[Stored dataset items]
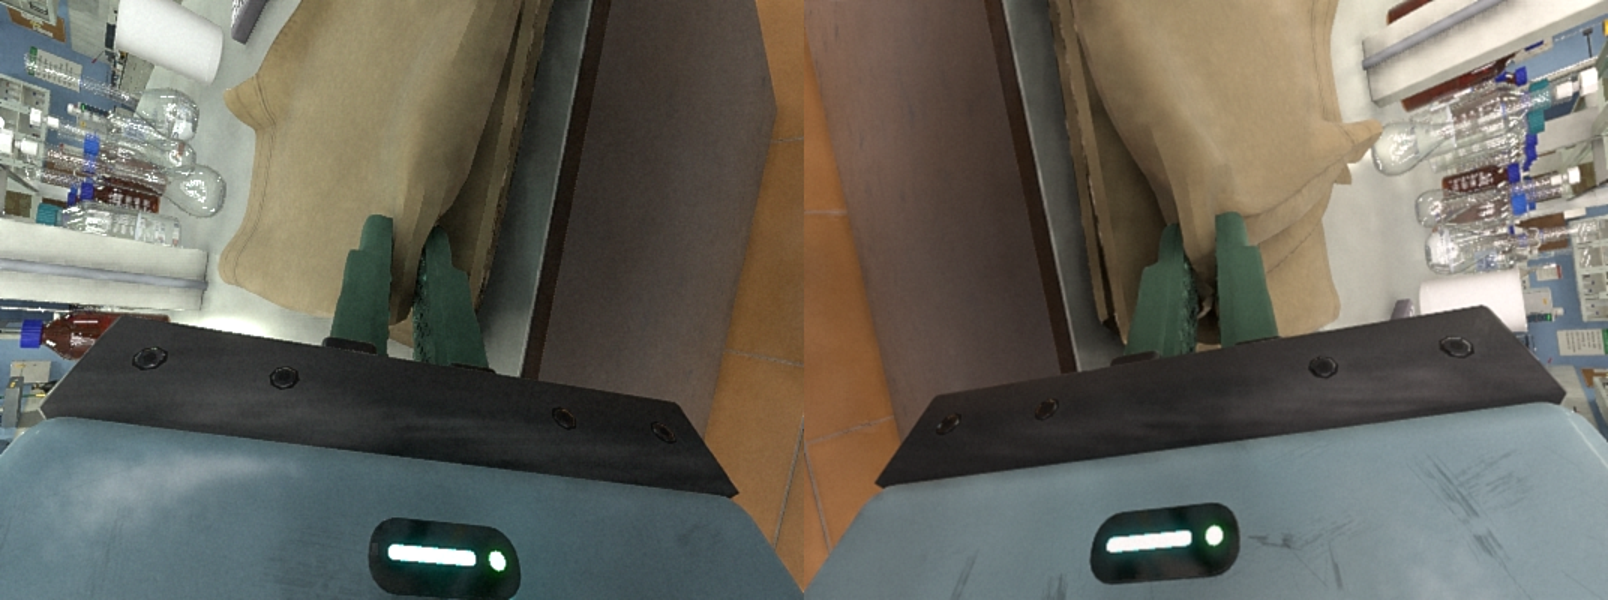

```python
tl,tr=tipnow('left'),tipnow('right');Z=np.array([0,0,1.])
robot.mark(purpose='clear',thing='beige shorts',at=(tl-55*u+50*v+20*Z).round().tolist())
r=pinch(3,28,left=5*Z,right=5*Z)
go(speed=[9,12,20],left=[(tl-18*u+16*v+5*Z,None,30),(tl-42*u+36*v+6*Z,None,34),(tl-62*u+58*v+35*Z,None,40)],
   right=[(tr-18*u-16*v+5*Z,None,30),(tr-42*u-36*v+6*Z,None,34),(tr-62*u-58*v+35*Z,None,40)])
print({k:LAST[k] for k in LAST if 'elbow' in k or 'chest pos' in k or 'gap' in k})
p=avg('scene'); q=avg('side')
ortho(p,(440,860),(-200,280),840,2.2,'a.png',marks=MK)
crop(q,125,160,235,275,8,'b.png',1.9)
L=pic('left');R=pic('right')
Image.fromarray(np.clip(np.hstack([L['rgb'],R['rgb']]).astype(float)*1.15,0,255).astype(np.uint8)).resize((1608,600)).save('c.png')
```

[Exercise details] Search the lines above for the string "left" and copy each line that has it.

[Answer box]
tl,tr=tipnow('left'),tipnow('right');Z=np.array([0,0,1.])
r=pinch(3,28,left=5*Z,right=5*Z)
go(speed=[9,12,20],left=[(tl-18*u+16*v+5*Z,None,30),(tl-42*u+36*v+6*Z,None,34),(tl-62*u+58*v+35*Z,None,40)],
L=pic('left');R=pic('right')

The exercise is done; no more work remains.